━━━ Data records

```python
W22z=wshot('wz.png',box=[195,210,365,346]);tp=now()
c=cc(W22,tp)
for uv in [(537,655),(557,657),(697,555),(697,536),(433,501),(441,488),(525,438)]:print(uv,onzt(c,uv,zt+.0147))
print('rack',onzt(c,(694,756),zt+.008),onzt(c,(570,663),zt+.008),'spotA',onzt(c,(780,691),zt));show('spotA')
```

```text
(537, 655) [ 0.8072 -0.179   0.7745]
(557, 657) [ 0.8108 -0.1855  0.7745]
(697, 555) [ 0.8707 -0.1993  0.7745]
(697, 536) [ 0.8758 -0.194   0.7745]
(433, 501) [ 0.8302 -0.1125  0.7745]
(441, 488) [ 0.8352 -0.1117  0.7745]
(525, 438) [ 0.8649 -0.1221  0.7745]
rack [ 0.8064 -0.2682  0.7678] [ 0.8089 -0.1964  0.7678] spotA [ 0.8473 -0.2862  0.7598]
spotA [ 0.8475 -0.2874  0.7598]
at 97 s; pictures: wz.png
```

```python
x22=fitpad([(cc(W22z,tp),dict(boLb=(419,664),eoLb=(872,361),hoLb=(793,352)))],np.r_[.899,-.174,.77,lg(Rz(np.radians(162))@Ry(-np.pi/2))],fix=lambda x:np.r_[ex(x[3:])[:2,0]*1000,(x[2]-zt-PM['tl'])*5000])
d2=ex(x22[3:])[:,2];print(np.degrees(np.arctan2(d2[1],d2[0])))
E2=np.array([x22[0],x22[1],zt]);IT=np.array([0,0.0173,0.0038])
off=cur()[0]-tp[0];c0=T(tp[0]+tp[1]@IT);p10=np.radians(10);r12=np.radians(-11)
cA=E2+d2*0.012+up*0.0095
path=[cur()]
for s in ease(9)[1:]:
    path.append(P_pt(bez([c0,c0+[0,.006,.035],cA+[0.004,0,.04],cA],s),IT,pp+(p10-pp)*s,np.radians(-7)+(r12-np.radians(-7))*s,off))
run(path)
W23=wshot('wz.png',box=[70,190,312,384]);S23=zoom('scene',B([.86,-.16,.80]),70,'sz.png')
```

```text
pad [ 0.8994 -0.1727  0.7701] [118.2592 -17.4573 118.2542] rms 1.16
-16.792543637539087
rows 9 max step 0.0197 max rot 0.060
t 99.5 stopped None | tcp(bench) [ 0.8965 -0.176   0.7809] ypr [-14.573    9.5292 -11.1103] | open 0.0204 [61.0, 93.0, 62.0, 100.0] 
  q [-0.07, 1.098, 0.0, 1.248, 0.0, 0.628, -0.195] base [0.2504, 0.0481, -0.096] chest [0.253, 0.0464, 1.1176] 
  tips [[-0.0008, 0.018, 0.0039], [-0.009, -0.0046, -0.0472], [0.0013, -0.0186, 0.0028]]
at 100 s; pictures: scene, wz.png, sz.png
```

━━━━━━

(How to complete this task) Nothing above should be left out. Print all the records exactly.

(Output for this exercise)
```python
W22z=wshot('wz.png',box=[195,210,365,346]);tp=now()
c=cc(W22,tp)
for uv in [(537,655),(557,657),(697,555),(697,536),(433,501),(441,488),(525,438)]:print(uv,onzt(c,uv,zt+.0147))
print('rack',onzt(c,(694,756),zt+.008),onzt(c,(570,663),zt+.008),'spotA',onzt(c,(780,691),zt));show('spotA')
```

```text
(537, 655) [ 0.8072 -0.179   0.7745]
(557, 657) [ 0.8108 -0.1855  0.7745]
(697, 555) [ 0.8707 -0.1993  0.7745]
(697, 536) [ 0.8758 -0.194   0.7745]
(433, 501) [ 0.8302 -0.1125  0.7745]
(441, 488) [ 0.8352 -0.1117  0.7745]
(525, 438) [ 0.8649 -0.1221  0.7745]
rack [ 0.8064 -0.2682  0.7678] [ 0.8089 -0.1964  0.7678] spotA [ 0.8473 -0.2862  0.7598]
spotA [ 0.8475 -0.2874  0.7598]
at 97 s; pictures: wz.png
```

```python
x22=fitpad([(cc(W22z,tp),dict(boLb=(419,664),eoLb=(872,361),hoLb=(793,352)))],np.r_[.899,-.174,.77,lg(Rz(np.radians(162))@Ry(-np.pi/2))],fix=lambda x:np.r_[ex(x[3:])[:2,0]*1000,(x[2]-zt-PM['tl'])*5000])
d2=ex(x22[3:])[:,2];print(np.degrees(np.arctan2(d2[1],d2[0])))
E2=np.array([x22[0],x22[1],zt]);IT=np.array([0,0.0173,0.0038])
off=cur()[0]-tp[0];c0=T(tp[0]+tp[1]@IT);p10=np.radians(10);r12=np.radians(-11)
cA=E2+d2*0.012+up*0.0095
path=[cur()]
for s in ease(9)[1:]:
    path.append(P_pt(bez([c0,c0+[0,.006,.035],cA+[0.004,0,.04],cA],s),IT,pp+(p10-pp)*s,np.radians(-7)+(r12-np.radians(-7))*s,off))
run(path)
W23=wshot('wz.png',box=[70,190,312,384]);S23=zoom('scene',B([.86,-.16,.80]),70,'sz.png')
```

```text
pad [ 0.8994 -0.1727  0.7701] [118.2592 -17.4573 118.2542] rms 1.16
-16.792543637539087
rows 9 max step 0.0197 max rot 0.060
t 99.5 stopped None | tcp(bench) [ 0.8965 -0.176   0.7809] ypr [-14.573    9.5292 -11.1103] | open 0.0204 [61.0, 93.0, 62.0, 100.0] 
  q [-0.07, 1.098, 0.0, 1.248, 0.0, 0.628, -0.195] base [0.2504, 0.0481, -0.096] chest [0.253, 0.0464, 1.1176] 
  tips [[-0.0008, 0.018, 0.0039], [-0.009, -0.0046, -0.0472], [0.0013, -0.0186, 0.0028]]
at 100 s; pictures: scene, wz.png, sz.png
```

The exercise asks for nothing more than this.